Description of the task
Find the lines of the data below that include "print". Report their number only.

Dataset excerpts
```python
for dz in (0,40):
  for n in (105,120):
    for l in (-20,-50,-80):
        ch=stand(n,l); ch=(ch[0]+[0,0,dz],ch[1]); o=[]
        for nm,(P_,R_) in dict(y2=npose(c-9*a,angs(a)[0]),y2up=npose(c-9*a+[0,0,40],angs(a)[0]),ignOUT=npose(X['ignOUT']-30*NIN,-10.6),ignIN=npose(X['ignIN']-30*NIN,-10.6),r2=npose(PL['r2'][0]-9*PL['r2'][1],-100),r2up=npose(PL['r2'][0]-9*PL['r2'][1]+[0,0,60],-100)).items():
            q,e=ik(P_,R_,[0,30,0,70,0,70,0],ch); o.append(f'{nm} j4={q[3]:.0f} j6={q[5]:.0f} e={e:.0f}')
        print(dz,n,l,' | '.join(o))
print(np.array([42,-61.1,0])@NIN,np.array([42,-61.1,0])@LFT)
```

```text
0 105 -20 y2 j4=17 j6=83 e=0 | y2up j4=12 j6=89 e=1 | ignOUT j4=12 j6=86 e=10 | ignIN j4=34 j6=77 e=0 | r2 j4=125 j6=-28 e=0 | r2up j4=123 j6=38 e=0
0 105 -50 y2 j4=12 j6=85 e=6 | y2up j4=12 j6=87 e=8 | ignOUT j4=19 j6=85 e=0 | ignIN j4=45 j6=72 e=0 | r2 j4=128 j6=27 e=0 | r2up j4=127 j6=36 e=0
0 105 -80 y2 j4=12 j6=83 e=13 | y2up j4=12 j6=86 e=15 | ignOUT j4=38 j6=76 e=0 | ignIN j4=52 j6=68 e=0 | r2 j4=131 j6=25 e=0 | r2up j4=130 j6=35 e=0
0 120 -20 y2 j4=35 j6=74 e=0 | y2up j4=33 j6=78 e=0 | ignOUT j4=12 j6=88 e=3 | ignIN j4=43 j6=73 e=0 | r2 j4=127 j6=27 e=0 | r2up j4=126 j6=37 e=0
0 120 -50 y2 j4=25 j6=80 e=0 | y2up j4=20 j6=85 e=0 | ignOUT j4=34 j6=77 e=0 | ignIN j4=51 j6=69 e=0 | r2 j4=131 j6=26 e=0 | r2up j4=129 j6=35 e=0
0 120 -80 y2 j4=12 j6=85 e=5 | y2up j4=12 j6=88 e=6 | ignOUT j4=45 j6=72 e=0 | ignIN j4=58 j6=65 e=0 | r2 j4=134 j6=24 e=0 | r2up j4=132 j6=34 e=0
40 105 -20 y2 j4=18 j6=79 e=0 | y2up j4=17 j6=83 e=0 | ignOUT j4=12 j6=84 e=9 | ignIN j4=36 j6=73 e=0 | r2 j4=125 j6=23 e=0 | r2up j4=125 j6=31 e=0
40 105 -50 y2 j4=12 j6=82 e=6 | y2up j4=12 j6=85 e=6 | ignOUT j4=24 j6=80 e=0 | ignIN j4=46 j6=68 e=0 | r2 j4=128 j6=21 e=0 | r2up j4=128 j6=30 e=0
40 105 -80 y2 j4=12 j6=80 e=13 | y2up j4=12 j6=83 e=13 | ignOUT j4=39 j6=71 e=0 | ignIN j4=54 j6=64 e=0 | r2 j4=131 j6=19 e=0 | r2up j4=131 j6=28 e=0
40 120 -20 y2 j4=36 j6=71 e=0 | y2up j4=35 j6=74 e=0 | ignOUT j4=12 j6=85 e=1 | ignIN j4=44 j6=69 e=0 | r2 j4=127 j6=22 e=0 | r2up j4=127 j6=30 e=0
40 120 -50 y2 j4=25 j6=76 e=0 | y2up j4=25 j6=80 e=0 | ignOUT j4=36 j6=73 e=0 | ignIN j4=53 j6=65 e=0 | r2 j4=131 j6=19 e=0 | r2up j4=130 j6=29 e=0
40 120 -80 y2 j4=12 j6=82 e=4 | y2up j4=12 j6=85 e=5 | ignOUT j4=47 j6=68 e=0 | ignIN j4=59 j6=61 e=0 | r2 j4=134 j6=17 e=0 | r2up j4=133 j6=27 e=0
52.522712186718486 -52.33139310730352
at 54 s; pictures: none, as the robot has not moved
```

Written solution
2